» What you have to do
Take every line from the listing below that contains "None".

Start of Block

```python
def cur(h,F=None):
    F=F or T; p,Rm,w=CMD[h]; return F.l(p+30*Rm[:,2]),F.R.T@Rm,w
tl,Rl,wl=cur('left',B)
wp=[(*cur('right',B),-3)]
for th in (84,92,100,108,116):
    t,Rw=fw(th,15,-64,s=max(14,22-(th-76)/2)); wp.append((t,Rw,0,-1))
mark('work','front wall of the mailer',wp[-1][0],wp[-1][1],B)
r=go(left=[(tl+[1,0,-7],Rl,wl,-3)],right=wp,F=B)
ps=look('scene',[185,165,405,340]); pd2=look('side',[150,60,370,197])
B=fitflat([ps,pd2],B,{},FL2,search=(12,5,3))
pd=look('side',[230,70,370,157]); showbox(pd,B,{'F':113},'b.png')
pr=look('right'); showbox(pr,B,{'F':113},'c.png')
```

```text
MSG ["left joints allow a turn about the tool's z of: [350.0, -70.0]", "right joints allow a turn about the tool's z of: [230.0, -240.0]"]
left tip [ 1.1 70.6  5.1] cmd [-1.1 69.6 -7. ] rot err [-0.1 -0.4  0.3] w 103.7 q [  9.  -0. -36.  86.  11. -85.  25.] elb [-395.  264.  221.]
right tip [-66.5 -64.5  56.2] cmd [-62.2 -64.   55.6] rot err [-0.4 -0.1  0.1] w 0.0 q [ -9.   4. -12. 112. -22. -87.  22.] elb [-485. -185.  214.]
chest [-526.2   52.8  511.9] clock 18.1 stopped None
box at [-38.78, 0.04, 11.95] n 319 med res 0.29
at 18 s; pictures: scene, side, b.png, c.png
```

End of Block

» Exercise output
def cur(h,F=None):
chest [-526.2   52.8  511.9] clock 18.1 stopped None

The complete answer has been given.